CRIME SCENES | A HUNDRED YEARS OF PHOTOGRAPHIC EVIDENCE

Can a photograph demonstrate, reveal or prove what really happened? Certainly a photograph shows something that once existed. But does that mean that it is always ‘the truth’? Crime Scenes | A Hundred Years of Photographic Evidence is the first exhibition ever to show how photography has been used as visual evidence. From Alphonse Bertillon’s metrical photographs, used in early twentieth-century murder cases, right through to the reconstruction of drone attacks in Pakistan in 2012, Crime Scenes presents eleven case studies illustrating the use of photography as legal evidence over the past century.

The case studies relate to legal cases dating from between 1900 and the present day. They concern matters such as crime, war, political history and present-day conflicts and feature issues of major humanitarian importance and/or relevance to international law. Together, they illustrate the attempts made to use photographs as legal evidence. Police photographs, records of mass graves, aerial photographs and satellite images: all have been used to identify the perpetrators or victims of crime.

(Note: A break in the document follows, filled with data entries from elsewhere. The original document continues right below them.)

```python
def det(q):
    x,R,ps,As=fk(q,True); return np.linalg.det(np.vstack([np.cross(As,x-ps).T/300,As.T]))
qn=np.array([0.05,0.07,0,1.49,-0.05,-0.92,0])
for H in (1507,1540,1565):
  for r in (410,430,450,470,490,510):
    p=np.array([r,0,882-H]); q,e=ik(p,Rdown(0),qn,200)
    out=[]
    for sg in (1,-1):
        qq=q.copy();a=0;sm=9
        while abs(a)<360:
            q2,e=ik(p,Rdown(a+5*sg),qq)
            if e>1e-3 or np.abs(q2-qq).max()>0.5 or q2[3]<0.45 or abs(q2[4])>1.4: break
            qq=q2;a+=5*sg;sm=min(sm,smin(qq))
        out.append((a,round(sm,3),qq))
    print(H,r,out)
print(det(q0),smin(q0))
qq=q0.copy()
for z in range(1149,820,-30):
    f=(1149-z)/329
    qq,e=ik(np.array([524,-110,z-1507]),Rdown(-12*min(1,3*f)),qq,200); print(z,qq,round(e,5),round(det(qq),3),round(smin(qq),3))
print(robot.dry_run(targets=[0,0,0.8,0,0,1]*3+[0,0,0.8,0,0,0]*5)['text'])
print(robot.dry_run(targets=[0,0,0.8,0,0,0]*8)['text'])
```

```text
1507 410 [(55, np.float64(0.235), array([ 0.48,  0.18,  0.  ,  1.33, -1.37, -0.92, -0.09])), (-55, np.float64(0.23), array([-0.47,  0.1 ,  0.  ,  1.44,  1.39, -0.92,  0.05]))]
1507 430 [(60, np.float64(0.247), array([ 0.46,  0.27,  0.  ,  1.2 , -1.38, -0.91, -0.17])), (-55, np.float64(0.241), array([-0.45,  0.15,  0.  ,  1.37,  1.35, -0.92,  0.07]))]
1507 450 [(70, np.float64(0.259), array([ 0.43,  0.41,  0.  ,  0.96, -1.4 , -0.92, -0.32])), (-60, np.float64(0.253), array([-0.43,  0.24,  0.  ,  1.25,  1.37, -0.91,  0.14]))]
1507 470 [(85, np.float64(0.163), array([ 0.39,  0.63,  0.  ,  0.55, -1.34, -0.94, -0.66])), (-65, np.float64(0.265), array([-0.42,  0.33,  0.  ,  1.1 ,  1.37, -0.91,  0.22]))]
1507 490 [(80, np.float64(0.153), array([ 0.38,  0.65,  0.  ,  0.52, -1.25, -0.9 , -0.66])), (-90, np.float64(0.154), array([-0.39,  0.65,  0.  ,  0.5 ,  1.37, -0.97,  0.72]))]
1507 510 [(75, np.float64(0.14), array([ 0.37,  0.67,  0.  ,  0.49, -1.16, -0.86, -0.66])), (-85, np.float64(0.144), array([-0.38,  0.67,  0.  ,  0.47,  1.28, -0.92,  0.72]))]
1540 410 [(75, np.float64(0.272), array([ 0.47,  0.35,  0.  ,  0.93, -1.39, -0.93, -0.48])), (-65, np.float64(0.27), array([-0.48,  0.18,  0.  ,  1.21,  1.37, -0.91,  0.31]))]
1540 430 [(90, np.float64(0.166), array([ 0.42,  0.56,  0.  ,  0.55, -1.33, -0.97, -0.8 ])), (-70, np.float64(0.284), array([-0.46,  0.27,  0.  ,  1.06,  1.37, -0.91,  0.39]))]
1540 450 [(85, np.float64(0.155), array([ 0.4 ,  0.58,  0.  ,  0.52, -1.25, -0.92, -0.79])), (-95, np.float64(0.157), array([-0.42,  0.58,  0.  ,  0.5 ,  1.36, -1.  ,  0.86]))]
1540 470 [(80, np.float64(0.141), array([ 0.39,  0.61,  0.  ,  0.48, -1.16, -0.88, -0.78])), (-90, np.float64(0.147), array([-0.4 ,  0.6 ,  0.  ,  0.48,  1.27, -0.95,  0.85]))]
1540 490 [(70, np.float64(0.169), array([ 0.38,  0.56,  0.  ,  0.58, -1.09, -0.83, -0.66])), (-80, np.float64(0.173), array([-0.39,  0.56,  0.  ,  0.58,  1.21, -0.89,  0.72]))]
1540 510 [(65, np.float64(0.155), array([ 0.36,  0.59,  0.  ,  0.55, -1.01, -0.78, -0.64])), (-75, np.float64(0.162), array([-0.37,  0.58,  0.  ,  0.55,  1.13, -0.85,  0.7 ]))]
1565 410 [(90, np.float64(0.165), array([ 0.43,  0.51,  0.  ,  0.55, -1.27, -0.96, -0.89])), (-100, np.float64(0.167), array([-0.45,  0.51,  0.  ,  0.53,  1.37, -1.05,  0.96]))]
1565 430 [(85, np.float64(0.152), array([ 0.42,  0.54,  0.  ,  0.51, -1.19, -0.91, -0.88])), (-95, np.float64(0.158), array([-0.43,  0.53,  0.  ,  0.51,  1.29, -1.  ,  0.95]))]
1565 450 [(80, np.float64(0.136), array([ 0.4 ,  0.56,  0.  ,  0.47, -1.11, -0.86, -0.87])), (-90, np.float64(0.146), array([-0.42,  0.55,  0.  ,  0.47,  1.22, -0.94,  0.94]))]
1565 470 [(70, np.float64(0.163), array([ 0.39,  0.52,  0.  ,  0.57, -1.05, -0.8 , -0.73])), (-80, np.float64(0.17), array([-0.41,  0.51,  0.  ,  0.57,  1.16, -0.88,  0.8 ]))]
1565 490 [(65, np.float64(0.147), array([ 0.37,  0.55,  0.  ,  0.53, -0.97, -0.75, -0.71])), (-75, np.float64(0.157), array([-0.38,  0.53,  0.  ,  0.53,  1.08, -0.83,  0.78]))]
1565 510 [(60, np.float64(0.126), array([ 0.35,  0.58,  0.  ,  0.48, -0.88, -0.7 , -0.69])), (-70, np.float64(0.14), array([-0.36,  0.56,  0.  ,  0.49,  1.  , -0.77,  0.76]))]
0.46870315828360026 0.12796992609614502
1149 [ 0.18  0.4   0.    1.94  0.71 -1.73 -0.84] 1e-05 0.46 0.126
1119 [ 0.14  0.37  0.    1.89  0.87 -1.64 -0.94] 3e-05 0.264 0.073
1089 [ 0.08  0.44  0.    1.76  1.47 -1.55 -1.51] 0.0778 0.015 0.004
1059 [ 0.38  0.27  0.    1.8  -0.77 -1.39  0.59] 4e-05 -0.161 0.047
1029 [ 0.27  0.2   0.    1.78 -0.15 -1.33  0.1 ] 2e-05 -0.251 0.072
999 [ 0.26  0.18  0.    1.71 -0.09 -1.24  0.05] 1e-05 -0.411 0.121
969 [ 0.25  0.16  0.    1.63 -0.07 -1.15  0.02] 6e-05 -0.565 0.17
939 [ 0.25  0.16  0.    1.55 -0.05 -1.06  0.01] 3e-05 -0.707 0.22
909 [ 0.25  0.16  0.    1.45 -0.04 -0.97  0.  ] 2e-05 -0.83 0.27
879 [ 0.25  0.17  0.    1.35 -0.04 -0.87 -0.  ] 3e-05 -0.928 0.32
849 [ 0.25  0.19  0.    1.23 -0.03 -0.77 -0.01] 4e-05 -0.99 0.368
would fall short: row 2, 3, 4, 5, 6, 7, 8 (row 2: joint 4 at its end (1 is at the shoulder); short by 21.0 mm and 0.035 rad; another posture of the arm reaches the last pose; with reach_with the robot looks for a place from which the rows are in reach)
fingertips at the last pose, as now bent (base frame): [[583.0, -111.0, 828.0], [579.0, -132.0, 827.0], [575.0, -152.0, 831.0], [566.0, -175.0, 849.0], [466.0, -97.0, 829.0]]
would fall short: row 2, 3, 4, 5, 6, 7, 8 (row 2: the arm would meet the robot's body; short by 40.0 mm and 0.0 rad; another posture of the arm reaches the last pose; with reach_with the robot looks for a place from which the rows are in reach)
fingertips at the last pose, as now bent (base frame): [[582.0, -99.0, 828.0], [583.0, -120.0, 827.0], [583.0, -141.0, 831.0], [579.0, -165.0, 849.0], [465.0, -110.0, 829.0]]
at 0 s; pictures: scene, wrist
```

Crime Scenes offers fascinating insights into the way the courts have viewed photography over time. First used by the justice system in the late 19th century, almost as soon as the medium became available, photography was seen as an objective means of establishing the truth. Fairly soon, however, it became clear that photographs could not be regarded as conclusive proof, but must always be viewed in the context of witness statements and other oral or written evidence. The rise of digital technologies has made it even harder to assess the value of photography as evidence in legal cases.

Each of the eleven case studies has been curated by a specialist researcher or forensic expert and features a wide range of historical material. The exhibition starts with the metrical photography of French police photographer Alphonse Bertillon, used in the early twentieth century to record crime scenes and presented in court as supporting evidence for the prosecution. It goes on to examine the controversial photographic history of the Turin Shroud, portraits of citizens condemned to death during Stalin’s Great Purge, and the research done by Richard Helmer, who superimposed photographs of Nazi war criminal Josef Mengele over those of an unidentified skull to demonstrate that the remains concerned were indeed those of Mengele. The exhibition ends with the 2012 drone attacks in the inaccessible Pakistani region of Waziristan, a case in which the circumstances of the attacks were successfully established through an analysis of satellite images and video material.

Partners
Crime Scenes is the result of collaboration between the Nederlands Fotomuseum (Rotterdam), Le Bal (Paris), the Photographers’ Gallery (London) and Camera, Centro italiano per la Fotografia (Turin). 

Publication
The exhibition is accompanied by prize-winning catalogue Images of Conviction – The Construction of Visual Evidence (Paris Photo-Aperture Photography Catalogue of the Year for 2015), published by Éditions Xavier Barral and edited by Diane Dufour. The book features major contributions both by a range of experts, including Thomas Keenan, Luce Lebart, Jennifer Mnookin, Eric Stover and Eyal Weizman, and by photographers such as Susan Meiselas and Fazal Sheikh.